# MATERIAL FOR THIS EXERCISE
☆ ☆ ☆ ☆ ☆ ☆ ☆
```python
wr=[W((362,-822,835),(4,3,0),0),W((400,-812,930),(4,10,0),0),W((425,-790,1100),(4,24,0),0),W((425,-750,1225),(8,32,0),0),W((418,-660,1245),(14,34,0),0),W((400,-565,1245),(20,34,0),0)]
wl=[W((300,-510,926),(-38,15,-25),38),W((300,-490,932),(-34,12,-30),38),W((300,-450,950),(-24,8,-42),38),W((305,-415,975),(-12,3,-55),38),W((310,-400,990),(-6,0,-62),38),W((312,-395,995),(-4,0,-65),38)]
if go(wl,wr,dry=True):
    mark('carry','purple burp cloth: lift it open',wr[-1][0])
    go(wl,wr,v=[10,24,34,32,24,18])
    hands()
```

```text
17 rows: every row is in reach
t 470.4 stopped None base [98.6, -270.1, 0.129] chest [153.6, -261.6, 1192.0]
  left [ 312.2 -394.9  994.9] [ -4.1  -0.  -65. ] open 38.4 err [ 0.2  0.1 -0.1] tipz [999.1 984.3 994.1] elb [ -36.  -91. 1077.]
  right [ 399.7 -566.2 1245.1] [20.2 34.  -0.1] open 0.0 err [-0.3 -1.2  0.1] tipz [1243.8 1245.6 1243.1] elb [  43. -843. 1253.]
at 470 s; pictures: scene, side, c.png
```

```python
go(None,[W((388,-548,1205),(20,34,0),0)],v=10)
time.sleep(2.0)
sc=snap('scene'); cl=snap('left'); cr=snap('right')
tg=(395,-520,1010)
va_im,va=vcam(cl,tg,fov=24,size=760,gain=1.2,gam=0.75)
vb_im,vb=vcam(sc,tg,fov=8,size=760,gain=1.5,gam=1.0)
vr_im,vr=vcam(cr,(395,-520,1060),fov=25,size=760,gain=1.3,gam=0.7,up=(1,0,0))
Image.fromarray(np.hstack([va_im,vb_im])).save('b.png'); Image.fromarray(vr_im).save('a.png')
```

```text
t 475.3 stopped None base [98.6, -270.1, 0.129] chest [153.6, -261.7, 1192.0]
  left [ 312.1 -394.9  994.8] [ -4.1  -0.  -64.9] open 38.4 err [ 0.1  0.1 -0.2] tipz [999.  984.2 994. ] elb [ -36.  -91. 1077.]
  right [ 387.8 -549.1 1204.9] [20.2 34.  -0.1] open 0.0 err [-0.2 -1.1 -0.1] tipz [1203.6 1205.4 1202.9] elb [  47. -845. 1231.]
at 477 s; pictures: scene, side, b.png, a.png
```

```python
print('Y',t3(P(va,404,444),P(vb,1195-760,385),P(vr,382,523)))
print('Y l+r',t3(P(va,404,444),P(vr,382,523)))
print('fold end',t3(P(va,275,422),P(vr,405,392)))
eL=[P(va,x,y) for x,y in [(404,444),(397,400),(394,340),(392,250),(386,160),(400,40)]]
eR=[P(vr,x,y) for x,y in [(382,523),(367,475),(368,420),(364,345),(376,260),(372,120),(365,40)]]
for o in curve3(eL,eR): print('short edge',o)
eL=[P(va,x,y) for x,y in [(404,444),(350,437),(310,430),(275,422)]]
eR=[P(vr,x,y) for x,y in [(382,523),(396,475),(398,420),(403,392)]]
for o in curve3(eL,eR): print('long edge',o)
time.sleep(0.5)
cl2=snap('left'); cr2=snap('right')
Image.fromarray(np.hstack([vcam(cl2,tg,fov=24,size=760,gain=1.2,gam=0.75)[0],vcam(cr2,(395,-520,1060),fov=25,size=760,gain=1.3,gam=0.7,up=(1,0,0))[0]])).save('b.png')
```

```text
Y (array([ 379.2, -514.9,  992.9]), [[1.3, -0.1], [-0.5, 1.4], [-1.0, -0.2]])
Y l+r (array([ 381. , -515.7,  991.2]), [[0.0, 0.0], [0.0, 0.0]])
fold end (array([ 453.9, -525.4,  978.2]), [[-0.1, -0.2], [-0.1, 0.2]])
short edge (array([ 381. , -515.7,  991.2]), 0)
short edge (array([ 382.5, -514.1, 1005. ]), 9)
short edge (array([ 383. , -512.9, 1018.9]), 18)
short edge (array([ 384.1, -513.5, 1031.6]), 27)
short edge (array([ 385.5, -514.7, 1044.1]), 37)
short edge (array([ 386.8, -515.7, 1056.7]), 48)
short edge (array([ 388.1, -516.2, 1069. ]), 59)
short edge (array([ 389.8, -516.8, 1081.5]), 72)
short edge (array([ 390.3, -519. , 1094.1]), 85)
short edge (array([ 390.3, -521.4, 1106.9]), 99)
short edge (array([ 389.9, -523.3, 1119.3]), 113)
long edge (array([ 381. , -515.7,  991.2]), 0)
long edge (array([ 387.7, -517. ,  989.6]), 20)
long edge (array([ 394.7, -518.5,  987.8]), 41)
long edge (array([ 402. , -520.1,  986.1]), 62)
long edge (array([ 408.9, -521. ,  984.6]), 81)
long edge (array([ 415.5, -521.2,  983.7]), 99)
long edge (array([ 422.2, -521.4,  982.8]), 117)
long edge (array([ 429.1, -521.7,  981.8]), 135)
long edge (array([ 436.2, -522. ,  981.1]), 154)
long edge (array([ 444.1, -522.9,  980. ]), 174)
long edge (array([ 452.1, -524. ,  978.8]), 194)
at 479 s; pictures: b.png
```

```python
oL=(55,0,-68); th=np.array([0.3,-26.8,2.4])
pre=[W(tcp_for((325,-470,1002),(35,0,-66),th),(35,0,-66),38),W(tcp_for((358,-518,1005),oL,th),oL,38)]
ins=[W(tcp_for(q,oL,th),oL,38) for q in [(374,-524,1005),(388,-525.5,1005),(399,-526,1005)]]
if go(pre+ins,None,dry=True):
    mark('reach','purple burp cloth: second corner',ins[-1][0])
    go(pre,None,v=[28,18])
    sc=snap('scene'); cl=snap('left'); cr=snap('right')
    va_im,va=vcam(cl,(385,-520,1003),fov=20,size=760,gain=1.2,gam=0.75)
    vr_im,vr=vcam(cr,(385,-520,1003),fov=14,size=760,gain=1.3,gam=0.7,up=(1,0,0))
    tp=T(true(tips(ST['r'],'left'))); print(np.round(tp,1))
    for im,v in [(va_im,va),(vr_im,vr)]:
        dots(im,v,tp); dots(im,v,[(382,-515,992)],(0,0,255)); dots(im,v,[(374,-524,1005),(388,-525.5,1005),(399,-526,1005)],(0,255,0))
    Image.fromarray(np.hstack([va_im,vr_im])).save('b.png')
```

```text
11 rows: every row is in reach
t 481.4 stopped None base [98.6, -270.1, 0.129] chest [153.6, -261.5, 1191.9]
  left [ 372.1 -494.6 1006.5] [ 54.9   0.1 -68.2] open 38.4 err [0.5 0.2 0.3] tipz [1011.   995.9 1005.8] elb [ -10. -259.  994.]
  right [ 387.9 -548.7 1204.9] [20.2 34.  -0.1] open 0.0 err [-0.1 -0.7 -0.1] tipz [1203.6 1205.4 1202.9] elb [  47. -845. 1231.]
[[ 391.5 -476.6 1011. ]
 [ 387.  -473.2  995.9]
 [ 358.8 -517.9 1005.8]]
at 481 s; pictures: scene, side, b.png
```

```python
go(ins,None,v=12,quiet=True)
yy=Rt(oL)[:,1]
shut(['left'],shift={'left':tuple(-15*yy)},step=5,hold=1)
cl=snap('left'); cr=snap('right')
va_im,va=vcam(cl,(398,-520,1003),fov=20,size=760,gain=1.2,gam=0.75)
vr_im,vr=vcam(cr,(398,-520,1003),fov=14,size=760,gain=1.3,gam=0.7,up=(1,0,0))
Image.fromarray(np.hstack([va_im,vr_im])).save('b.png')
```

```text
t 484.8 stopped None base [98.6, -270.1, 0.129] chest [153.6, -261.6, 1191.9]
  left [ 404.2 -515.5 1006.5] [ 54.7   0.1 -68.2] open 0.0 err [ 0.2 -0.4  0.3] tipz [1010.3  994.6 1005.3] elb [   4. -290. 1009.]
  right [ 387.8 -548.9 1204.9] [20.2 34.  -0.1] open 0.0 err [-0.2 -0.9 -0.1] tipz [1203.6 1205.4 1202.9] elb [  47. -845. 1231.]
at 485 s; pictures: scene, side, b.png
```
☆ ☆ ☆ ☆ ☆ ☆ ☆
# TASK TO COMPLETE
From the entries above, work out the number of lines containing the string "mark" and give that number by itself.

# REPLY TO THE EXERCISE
2